SSL is a Pain in the Ass
While logging into my TypePad account tonight, I was greeted in Safari 5 with one thing that I, as a web site administrator, hate to see:
Yep. TypePad's SSL certificate must have been up for renewal, they renewed it with a cert from GoDaddy, and Safari is freaking out about it. When these kind of things happen, it reminds me how sucky SSL can be and how we web site administrators end up looking silly to our bosses and customers for things that are often out of our control. If you are a customer of TypePad and seeing this message like I am, don't go giving them a hard time about it. It happens. It sucks when it does but it happens and sometimes we can't do anything about it.

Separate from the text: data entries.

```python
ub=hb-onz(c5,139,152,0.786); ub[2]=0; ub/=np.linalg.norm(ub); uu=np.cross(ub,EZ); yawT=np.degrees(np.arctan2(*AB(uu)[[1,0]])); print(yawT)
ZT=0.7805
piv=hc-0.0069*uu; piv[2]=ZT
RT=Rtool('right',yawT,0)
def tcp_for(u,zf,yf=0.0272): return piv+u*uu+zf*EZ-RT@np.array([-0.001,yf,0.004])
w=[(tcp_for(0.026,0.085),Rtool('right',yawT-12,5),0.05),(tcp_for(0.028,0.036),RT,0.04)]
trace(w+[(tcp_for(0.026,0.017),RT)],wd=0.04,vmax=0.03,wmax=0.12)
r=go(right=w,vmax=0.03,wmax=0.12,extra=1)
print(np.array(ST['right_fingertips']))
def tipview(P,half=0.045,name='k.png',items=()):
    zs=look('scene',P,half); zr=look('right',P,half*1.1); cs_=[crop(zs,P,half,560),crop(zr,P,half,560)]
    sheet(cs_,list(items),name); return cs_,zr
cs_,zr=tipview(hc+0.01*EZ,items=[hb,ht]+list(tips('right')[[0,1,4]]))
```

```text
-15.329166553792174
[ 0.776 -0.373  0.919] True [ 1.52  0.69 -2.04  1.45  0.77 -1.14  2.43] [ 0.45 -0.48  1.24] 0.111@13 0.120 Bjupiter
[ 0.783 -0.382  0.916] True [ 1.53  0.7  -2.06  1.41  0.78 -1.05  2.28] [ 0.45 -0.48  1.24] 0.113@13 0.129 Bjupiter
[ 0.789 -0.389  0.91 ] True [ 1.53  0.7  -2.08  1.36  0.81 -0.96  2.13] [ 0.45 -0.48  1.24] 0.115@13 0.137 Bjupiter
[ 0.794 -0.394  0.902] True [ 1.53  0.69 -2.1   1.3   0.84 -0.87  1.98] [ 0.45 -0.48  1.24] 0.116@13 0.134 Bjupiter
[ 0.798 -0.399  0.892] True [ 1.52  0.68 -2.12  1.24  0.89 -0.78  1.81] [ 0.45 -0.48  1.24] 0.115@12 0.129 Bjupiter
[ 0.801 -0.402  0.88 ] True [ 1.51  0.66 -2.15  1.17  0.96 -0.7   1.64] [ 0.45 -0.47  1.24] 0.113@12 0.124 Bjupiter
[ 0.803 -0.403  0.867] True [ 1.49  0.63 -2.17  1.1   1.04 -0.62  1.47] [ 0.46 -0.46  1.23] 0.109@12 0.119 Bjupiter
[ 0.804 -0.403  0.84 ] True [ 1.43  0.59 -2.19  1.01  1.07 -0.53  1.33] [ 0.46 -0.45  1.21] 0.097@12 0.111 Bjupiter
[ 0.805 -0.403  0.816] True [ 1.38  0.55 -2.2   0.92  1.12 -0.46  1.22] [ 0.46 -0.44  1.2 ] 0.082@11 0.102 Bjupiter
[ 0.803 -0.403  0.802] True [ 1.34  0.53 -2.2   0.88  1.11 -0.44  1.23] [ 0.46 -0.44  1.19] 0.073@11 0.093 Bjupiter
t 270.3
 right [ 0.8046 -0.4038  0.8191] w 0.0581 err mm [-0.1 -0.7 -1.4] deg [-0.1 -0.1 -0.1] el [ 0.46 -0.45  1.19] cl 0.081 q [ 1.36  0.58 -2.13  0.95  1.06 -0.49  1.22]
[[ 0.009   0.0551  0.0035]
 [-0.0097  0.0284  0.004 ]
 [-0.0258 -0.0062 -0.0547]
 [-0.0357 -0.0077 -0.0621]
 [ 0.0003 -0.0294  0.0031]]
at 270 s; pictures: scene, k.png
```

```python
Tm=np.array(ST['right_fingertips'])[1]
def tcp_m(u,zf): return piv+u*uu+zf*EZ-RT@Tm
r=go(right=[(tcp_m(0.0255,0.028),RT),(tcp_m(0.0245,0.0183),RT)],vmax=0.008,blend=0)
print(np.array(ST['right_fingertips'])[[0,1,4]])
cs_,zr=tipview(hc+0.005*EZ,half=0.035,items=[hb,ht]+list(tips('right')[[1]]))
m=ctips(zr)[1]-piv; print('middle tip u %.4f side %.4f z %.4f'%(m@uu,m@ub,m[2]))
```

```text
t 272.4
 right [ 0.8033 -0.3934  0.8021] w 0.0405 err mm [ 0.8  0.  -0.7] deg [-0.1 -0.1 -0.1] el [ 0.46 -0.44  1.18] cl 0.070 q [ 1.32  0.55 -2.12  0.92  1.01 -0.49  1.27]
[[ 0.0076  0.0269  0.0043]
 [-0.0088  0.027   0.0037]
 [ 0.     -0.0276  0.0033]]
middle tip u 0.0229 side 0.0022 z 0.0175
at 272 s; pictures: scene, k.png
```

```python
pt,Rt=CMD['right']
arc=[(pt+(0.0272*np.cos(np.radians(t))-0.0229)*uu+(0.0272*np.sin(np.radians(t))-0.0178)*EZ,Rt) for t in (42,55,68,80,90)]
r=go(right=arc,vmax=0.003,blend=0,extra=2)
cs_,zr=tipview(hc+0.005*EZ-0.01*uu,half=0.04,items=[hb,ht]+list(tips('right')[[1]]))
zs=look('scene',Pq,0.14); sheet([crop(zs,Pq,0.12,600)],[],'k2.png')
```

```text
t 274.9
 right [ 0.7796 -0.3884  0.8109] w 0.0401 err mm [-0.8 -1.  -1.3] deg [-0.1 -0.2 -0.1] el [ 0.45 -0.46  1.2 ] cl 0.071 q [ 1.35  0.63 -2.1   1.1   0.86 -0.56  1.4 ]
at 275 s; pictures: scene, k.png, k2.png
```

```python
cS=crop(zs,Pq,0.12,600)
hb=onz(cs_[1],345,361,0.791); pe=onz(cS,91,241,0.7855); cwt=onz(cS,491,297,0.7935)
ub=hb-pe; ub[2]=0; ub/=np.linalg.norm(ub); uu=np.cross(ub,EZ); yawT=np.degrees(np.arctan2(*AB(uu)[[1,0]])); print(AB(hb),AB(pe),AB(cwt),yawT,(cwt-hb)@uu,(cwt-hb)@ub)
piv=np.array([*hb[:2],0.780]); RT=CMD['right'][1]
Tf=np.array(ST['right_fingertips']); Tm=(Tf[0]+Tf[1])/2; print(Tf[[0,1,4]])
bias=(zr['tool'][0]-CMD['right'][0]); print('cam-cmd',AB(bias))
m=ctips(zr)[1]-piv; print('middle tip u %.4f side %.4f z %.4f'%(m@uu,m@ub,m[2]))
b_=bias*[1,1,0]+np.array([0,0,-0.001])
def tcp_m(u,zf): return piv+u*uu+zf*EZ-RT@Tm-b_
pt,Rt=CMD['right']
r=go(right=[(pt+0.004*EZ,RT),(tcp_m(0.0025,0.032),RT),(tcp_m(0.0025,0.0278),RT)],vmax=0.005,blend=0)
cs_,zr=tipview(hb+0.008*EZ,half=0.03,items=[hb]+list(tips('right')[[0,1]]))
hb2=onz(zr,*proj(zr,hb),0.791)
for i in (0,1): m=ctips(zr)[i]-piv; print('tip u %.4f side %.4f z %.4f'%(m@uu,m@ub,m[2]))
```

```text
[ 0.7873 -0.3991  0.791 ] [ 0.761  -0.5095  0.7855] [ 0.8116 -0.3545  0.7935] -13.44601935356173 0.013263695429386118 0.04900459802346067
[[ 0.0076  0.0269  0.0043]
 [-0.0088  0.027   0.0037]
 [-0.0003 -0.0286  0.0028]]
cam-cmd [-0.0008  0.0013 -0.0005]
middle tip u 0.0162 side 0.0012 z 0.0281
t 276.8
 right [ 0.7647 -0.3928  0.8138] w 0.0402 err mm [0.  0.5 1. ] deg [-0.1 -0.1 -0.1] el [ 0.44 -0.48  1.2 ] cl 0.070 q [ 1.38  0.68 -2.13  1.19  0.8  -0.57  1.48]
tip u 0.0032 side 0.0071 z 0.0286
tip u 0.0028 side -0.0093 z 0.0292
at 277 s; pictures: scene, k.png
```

If any of TypePad's site administrators are reading this, let me just take this time to say that I get it. I really, really do. I've been there. Forces are against us. SSL is a pain in the ass. Certificates expire in the middle of the week. CA's advertise $29 certificates that we dare not use otherwise the security folks will be in our cubes slamming us for buying domain-validated certs. Certificate vendors change their root or intermediate certificates all the time. Browser vendors implement their own certificate stores populated with whatever root and intermediate certs the CA's paid them to include. OpenSSL and JSSE have their own keystores. Keys go away and new ones get added in when updates are applied. Application servers often have their own keystores as well. Some browsers display problems while other browsers do not. I've been a long-time customer of one particular CA for over a decade and one time I remember seeing emails from them stating that sometime in the first or second quarter of next year, they will be signing newly ordered certificates with a new intermediate cert. Sometime over the course of a future six month period? Really?? Will I find out which one I should be chaining when I implement it and get all those Unknown CA warnings?
In todays case with TypePad, Chrome and Safari 5 burp up a warning that the certificate is not trusted. Firefox and Opera, however, let it go. As a technical user, I wonder if I'm seeing a TypePad configuration problem or is it simply that Chrome and Safari's (or my operating system's) keystores lack the proper CA certificate? How should a user react? It's not something that one can simply say "ah ha!" to and thereby know whether or not you should trust the connection. Should my trust in Apple or Google be shaken now? Is my trust in Opera strengthened because of this incident? Should I be trusting TypePad? Why isn't Firefox warning me? Is it broken or is it working? Why is IE6 letting everything through? SSL is supposed to be about trust but when you actually think about all the problems that can and do arise, how can we trust it? A green bar?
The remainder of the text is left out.